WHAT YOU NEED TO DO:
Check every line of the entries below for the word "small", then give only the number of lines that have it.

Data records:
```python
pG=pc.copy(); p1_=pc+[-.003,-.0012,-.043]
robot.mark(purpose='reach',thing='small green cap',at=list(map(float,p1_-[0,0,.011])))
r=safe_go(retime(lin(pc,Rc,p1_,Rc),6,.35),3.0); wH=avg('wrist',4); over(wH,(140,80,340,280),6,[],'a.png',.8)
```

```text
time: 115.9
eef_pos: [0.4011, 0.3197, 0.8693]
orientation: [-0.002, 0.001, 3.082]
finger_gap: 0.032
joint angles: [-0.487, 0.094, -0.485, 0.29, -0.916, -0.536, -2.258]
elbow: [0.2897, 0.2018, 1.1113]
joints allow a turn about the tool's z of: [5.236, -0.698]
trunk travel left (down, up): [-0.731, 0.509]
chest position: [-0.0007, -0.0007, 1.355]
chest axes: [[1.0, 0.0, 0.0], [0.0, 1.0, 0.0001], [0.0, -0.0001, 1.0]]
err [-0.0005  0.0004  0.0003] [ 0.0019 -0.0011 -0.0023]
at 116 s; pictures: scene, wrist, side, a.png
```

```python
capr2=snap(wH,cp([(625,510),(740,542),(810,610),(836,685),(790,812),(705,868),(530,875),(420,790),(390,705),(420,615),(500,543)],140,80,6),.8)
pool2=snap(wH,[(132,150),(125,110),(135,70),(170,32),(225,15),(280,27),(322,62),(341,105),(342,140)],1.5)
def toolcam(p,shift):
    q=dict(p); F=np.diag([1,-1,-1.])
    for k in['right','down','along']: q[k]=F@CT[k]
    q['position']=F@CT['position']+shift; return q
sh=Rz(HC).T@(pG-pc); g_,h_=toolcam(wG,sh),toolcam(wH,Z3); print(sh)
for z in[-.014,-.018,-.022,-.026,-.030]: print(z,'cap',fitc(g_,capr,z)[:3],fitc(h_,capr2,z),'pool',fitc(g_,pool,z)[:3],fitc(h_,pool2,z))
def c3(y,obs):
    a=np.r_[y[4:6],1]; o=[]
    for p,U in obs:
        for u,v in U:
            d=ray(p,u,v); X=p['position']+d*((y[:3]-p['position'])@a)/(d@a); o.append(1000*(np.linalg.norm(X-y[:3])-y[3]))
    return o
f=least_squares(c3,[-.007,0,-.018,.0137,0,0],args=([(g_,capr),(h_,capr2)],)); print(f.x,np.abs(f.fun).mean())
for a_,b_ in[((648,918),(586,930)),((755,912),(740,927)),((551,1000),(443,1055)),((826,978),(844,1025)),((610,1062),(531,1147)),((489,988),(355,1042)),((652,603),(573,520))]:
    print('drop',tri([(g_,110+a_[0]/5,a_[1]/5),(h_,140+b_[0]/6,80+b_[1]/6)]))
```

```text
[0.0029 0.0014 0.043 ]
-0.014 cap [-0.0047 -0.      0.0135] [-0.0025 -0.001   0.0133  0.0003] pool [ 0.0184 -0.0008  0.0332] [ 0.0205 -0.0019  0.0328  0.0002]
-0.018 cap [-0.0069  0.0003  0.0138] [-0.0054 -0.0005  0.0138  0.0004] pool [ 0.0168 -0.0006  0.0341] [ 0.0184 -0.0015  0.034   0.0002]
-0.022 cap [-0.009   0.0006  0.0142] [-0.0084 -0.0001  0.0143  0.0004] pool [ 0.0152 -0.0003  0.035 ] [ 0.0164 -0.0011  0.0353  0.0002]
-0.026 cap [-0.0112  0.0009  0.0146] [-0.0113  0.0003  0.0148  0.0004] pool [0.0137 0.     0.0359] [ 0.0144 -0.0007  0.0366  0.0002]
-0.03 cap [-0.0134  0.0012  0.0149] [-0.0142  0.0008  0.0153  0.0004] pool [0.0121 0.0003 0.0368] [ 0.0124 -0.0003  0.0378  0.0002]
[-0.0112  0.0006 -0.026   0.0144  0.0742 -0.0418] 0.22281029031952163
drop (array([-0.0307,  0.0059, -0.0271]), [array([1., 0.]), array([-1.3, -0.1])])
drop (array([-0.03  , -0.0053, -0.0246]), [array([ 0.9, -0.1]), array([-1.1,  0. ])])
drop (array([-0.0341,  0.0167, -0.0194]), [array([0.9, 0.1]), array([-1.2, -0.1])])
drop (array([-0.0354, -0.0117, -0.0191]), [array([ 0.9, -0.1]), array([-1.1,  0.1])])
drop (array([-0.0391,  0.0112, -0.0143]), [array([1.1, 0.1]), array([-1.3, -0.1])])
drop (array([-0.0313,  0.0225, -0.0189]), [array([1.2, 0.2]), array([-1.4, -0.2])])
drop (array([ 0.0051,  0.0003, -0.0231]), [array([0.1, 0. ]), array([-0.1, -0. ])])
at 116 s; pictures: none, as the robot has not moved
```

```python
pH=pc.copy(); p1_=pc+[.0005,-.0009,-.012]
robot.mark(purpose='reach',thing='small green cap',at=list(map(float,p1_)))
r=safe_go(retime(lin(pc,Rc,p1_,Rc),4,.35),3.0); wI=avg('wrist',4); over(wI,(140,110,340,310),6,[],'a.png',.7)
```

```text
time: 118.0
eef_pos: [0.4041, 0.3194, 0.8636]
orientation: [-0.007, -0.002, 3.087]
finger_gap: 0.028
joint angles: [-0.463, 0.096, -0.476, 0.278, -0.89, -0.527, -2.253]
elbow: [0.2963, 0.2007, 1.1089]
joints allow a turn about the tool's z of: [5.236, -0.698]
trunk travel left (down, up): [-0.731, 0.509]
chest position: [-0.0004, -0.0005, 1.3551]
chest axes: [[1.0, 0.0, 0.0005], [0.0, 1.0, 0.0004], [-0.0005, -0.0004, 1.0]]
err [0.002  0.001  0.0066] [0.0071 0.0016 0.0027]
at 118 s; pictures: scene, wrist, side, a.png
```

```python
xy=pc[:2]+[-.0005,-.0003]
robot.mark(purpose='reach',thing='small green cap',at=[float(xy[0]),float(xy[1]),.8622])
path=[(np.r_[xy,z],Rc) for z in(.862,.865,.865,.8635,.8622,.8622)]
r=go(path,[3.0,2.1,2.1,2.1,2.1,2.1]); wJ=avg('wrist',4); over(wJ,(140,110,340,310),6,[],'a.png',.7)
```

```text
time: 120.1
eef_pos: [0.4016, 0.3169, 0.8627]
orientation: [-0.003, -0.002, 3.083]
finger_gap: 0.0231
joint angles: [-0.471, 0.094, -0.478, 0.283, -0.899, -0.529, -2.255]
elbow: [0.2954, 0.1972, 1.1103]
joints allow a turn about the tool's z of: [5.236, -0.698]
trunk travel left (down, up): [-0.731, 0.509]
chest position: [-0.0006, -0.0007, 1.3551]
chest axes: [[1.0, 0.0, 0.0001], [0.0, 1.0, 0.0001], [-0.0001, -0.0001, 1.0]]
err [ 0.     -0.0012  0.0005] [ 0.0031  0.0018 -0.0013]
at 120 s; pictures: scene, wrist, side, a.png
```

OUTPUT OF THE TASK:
3